Follow the yields. That is providing the conviction for most EUR currency positions. Spain has again managed to garner most of the market attention this morning as their 10-year government bond yields hovered close to +7% danger levels shortly before Madrid went to market seeking funds over two to seven years. It looks like the true nature of the Spanish bargain is now clear, the government has adopted a massive austerity package to escape an official bailout. In reality this is bringing no reward and which, unfortunately, is no market surprise. The IMF is now forecasting that Spain will remain in recession next year and a further heavy dose of austerity measures will not be helping.
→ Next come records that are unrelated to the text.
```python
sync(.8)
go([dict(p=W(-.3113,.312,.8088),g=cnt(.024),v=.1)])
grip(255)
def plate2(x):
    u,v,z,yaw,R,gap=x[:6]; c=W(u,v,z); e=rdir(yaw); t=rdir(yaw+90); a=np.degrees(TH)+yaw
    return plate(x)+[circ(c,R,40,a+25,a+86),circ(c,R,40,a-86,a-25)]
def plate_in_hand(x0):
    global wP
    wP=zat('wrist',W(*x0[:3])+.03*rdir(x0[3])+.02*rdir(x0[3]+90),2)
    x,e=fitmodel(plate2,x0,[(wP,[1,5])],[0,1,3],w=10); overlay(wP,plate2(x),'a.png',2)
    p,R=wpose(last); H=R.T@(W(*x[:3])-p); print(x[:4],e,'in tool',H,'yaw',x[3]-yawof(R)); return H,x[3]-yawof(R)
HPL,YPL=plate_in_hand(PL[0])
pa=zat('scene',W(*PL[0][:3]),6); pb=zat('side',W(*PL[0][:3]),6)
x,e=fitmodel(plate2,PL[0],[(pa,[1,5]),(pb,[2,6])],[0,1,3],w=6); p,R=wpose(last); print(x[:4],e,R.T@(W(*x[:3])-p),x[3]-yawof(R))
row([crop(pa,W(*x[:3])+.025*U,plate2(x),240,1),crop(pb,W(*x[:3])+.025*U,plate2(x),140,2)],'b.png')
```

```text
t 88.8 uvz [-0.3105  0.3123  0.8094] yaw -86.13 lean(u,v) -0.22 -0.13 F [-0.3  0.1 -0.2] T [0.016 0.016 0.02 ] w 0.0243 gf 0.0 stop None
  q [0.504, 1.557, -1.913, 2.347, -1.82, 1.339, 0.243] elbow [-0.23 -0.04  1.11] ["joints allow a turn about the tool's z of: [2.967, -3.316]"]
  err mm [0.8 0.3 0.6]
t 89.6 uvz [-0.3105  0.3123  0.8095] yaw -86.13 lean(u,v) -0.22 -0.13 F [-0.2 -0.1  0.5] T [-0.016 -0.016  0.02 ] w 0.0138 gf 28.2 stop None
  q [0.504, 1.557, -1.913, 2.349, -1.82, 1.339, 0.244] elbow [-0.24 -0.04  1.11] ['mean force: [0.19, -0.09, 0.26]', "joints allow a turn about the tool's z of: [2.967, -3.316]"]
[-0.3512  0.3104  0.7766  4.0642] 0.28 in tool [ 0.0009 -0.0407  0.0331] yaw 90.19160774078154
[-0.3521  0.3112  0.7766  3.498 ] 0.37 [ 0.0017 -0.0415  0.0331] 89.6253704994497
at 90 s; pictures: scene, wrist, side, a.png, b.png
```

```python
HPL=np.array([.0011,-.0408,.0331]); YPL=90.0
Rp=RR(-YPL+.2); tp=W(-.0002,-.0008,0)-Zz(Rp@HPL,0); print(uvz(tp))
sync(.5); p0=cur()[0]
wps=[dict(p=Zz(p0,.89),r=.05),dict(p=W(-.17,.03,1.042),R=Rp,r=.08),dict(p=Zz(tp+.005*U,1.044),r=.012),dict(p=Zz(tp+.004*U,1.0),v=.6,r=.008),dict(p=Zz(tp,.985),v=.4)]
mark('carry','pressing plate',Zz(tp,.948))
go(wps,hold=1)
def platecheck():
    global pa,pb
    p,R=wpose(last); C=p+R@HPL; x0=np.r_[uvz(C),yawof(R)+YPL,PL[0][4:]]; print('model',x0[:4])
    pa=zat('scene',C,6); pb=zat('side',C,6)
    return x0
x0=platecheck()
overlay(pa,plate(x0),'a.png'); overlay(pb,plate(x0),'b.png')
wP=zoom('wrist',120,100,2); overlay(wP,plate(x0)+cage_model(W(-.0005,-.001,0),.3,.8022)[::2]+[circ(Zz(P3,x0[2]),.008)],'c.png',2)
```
The lack of an unclear roadmap on how to drag Spain out of its four year recession may mean a large sovereign bailout is inevitable.

The Spanish bond auction results were close to being somewhat horrid and technically another bad result for Madrid. This resulted in borrowing costs again jumping sharply, and demand for the debt falling. However, the only glimmer of comfort is that Madrid did manage to raise a total of +€2.9b, close to their desired maximum amount, but, the market made them pay up for it.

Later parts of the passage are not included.